The landmark 2012 paper by Jennifer Doudna, Emmanuelle Charpentier, and colleagues showed that the CRISPR-Cas9 system from the bacterium Streptococcus pyogenes could be simplified and reprogrammed in vitro: by designing a single guide RNA (sgRNA) containing a 20-nucleotide sequence complementary to any target DNA sequence (adjacent to a short PAM sequence), researchers could direct Cas9 to cut that specific location in any genome. This was transformative: instead of engineering a new protein for each target, researchers could simply synthesize a new sgRNA — a process taking hours rather than weeks. CRISPR-Cas9 rapidly became the dominant genome editing tool across biology. Doudna and Charpentier were awarded the 2020 Nobel Prize in Chemistry for this work.

CRISPR in Medicine: From Bench to Clinic

CRISPR is advancing into clinical medicine on multiple fronts. The most mature applications involve ex vivo editing: removing cells from a patient, editing them outside the body, and returning them. The first approved CRISPR therapies — Casgevy and Lyfgenia, both approved in late 2023 — treat sickle cell disease and beta-thalassemia by editing patients' hematopoietic stem cells to reactivate fetal hemoglobin production, compensating for the defective adult hemoglobin.
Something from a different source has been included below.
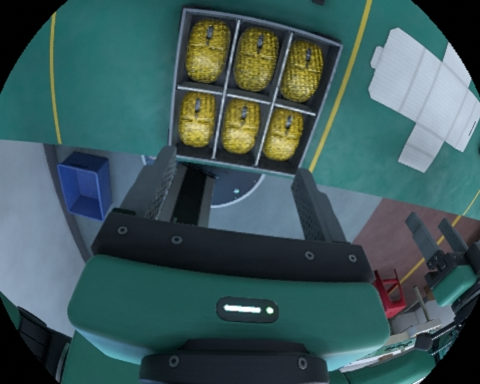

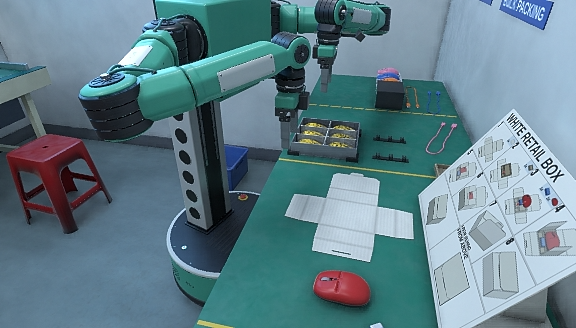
These treatments represent a functional cure for diseases that previously required lifelong management or bone marrow transplantation.

In vivo CRISPR delivery — editing DNA inside the living body — is more challenging but is advancing. Transthyretin amyloidosis, a fatal condition caused by misfolded protein accumulation, is being treated with in vivo CRISPR delivered to the liver via lipid nanoparticles. Early trials show striking reductions in the disease-causing protein. Cancer immunotherapy, infectious diseases (including HIV), and inherited conditions affecting the eye, ear, and brain are all being targeted by CRISPR-based approaches in clinical trials. CRISPR base editing and prime editing — newer variants that change individual DNA bases without cutting both strands — offer even greater precision with reduced risk of unintended off-target effects.
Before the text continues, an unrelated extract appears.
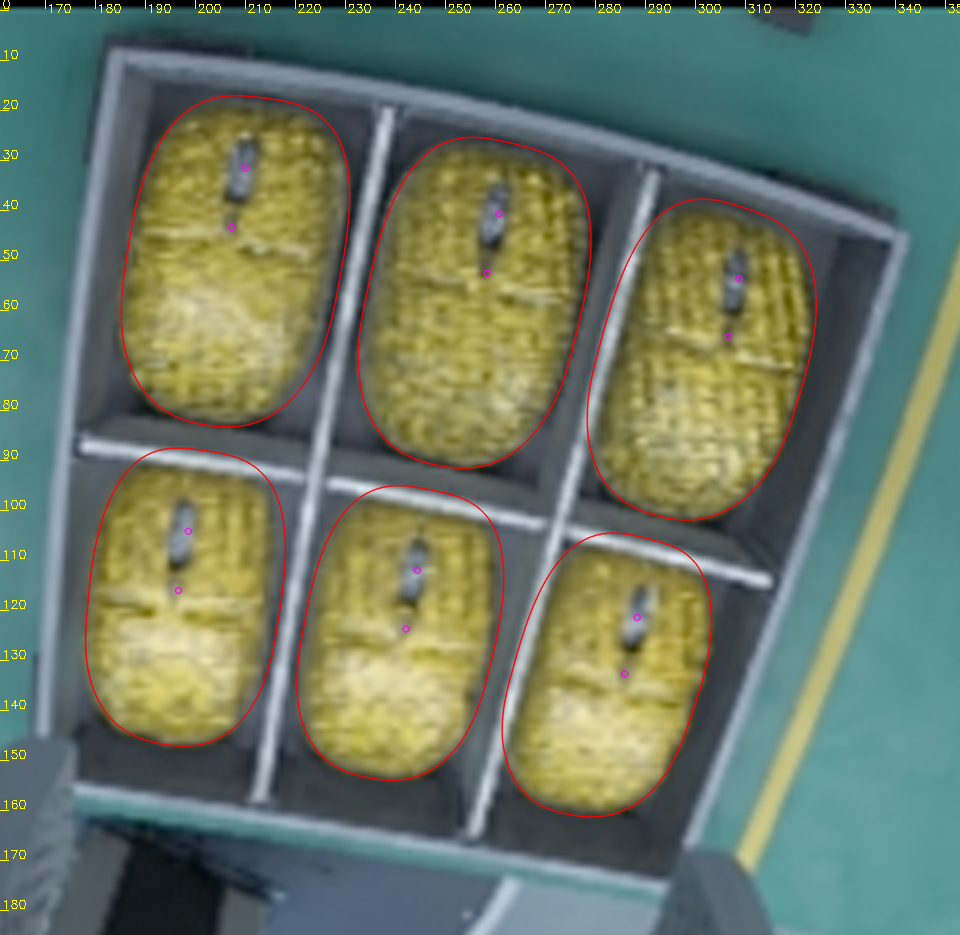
CRISPR in Agriculture and the Ethics of Gene Editing

CRISPR is also transforming agriculture. Unlike earlier GMO approaches that typically inserted foreign genes from different species, CRISPR editing can make targeted changes within a species' own genome — changes that could also arise through natural mutation or conventional breeding. This distinction has influenced regulatory treatment: the US Department of Agriculture has determined that many CRISPR-edited crops do not require the same regulatory review as traditional GMOs. CRISPR-developed crops already approved or in development include disease-resistant wheat, drought-tolerant corn, browning-resistant mushrooms, and cattle with heat-resistant traits.
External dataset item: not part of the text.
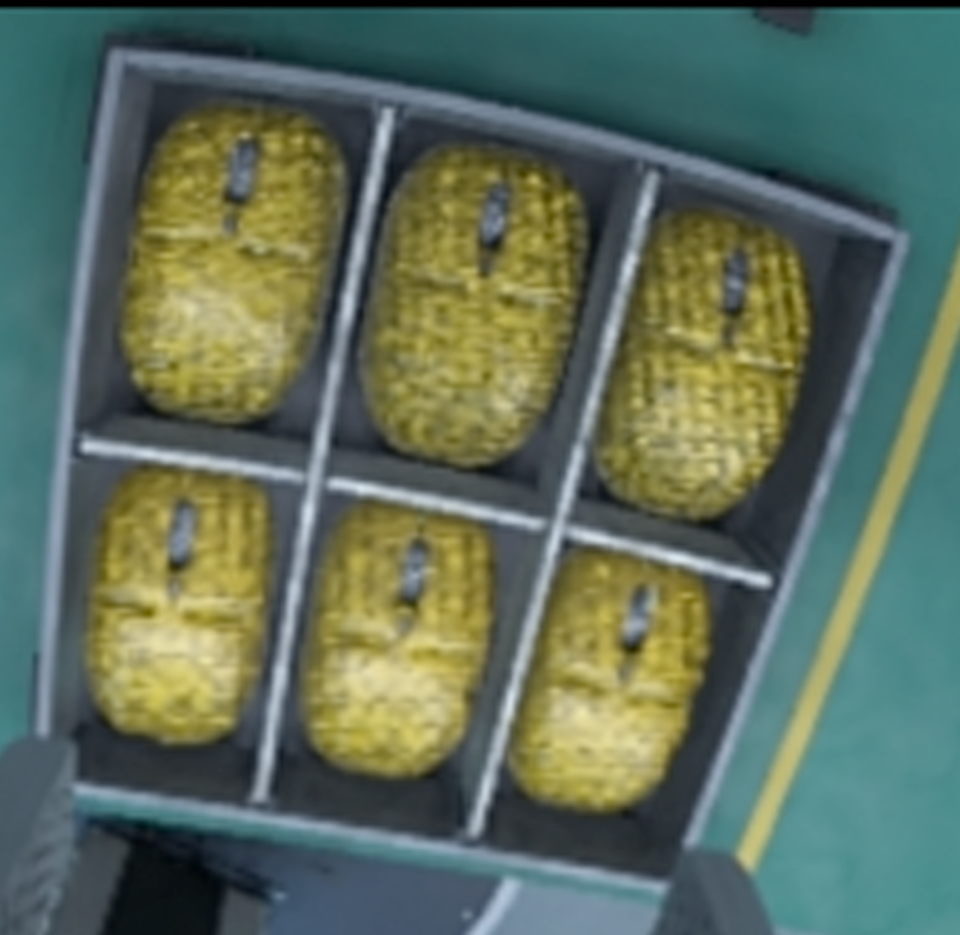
The power of CRISPR raises profound ethical questions that society is only beginning to grapple with. The editing of human germline cells — embryos, eggs, or sperm — would produce heritable changes passed to all future generations, a fundamentally different category from somatic cell editing. The 2018 announcement by He Jiankui that he had created the first CRISPR-edited babies (resistant to HIV through CCR5 deletion) was met with near-universal scientific and ethical condemnation, not only because of safety and consent violations but because of the unilateral nature of a decision with implications for all of humanity. International scientific bodies have called for a moratorium on heritable human genome editing until safety, efficacy, and governance frameworks are established — a conversation that is ongoing and touches on the deepest questions about the future of the human species.